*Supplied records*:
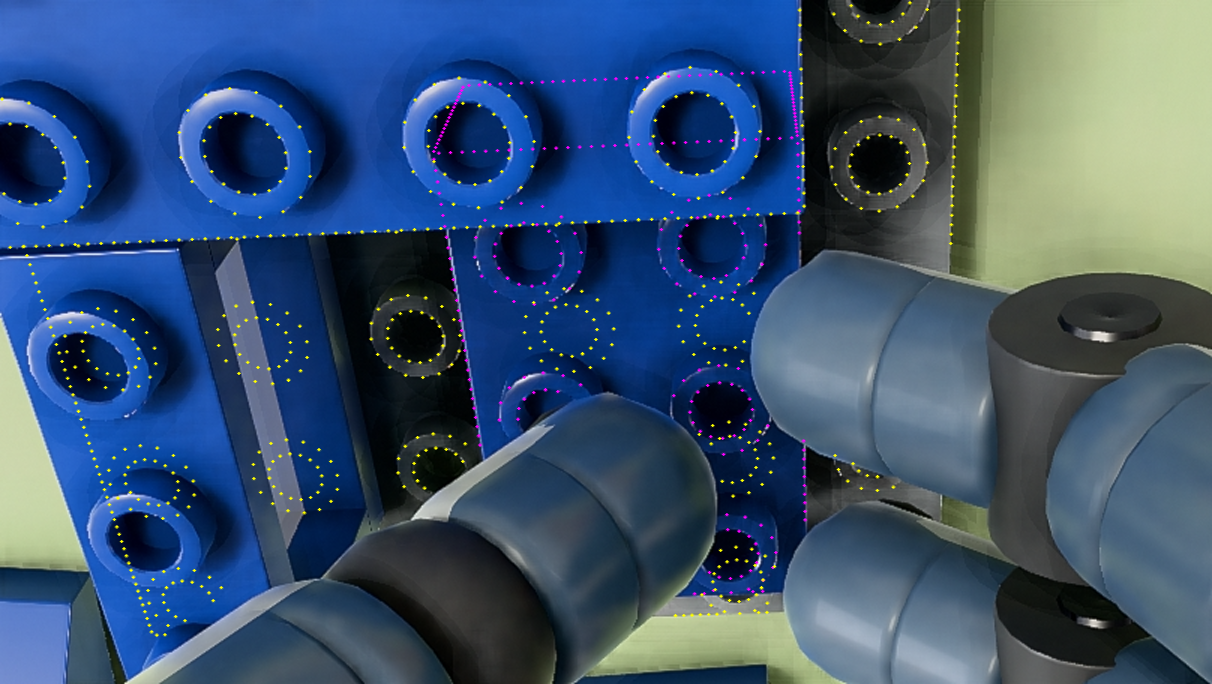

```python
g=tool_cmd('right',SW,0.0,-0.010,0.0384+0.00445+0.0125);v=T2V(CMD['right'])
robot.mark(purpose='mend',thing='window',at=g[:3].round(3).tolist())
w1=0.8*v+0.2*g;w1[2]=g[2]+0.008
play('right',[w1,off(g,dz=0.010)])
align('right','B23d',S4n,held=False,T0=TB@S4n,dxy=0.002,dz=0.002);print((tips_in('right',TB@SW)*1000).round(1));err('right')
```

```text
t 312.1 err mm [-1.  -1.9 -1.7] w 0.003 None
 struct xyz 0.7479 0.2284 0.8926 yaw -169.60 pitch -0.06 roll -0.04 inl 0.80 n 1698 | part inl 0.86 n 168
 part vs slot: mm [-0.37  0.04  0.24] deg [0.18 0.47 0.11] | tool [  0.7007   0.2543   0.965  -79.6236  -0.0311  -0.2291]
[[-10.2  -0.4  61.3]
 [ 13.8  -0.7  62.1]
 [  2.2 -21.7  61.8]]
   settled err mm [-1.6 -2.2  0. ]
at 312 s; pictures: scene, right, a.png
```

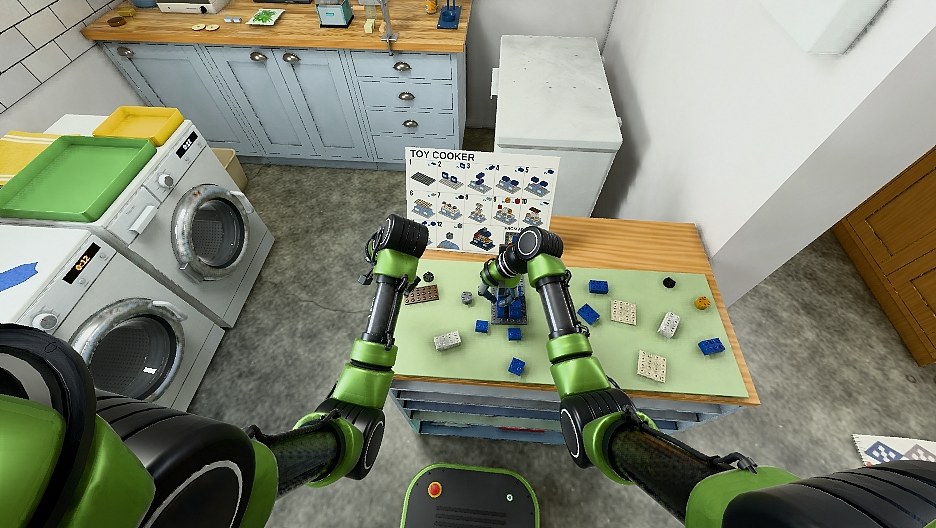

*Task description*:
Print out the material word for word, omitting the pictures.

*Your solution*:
```python
g=tool_cmd('right',SW,0.0,-0.010,0.0384+0.00445+0.0125);v=T2V(CMD['right'])
robot.mark(purpose='mend',thing='window',at=g[:3].round(3).tolist())
w1=0.8*v+0.2*g;w1[2]=g[2]+0.008
play('right',[w1,off(g,dz=0.010)])
align('right','B23d',S4n,held=False,T0=TB@S4n,dxy=0.002,dz=0.002);print((tips_in('right',TB@SW)*1000).round(1));err('right')
```

```text
t 312.1 err mm [-1.  -1.9 -1.7] w 0.003 None
 struct xyz 0.7479 0.2284 0.8926 yaw -169.60 pitch -0.06 roll -0.04 inl 0.80 n 1698 | part inl 0.86 n 168
 part vs slot: mm [-0.37  0.04  0.24] deg [0.18 0.47 0.11] | tool [  0.7007   0.2543   0.965  -79.6236  -0.0311  -0.2291]
[[-10.2  -0.4  61.3]
 [ 13.8  -0.7  62.1]
 [  2.2 -21.7  61.8]]
   settled err mm [-1.6 -2.2  0. ]
at 312 s; pictures: scene, right, a.png
```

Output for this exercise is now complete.